Gravitas Merge
Overview
Gravitas Merge is a browser-based HTML5 puzzle game built as a personal project. Players merge falling planets by changing the gravity, combining planets to reach higher tiers. The game runs entirely in the browser with no install required.
The site and game are hosted on Cloudflare Pages with automatic CI/CD handled by Cloudflare Workers. Every push to the GitHub repository triggers a deployment automatically, keeping the live game in sync with the latest code without any manual steps.
Development involved talking with real users who played the game and gave direct feedback on both the game feel and the surrounding site experience. That feedback drove several rounds of iteration: adjusting game mechanics, refining the UI, and improving how the site communicated instructions and goals visually.
The project was largely built using Claude Code as the primary development tool. Working with it throughout the full lifecycle was a practical way to develop fluency with AI-assisted workflows, and gave me a clearer sense of where that kind of tooling genuinely speeds up progress versus where it needs more guidance.
Technical Highlights
Cloudflare Pages + Workers CI/CD
Hosted on Cloudflare Pages with deployment triggered automatically by GitHub pushes via Cloudflare Workers. Zero manual deployment steps: push to main and the live game updates within seconds.
HTML5 Canvas Game Engine
Game logic and rendering built from scratch using HTML5 Canvas and vanilla JavaScript with no game engine. Physics was derived from Matter.js, and the collision and merge logic are all custom-written, keeping the bundle lean and the game fast to load.

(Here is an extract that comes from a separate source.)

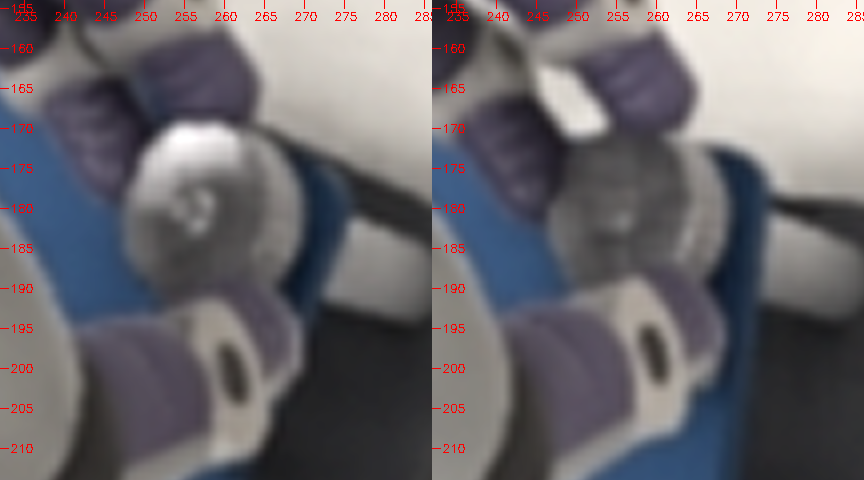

User Research & UX Iteration
Brought in real users early, collected direct feedback on game feel and site presentation, and used those sessions to drive concrete changes. Multiple rounds of iteration improved both the gameplay experience and how the UI communicated the game's concept.
Claude Code Workflow
Used Claude Code as the primary development tool from initial scaffolding through deployment and ongoing iteration. The project became a hands-on way to develop a working mental model of AI-assisted development, helping learn how to direct it effectively and recognizing where it adds the most value.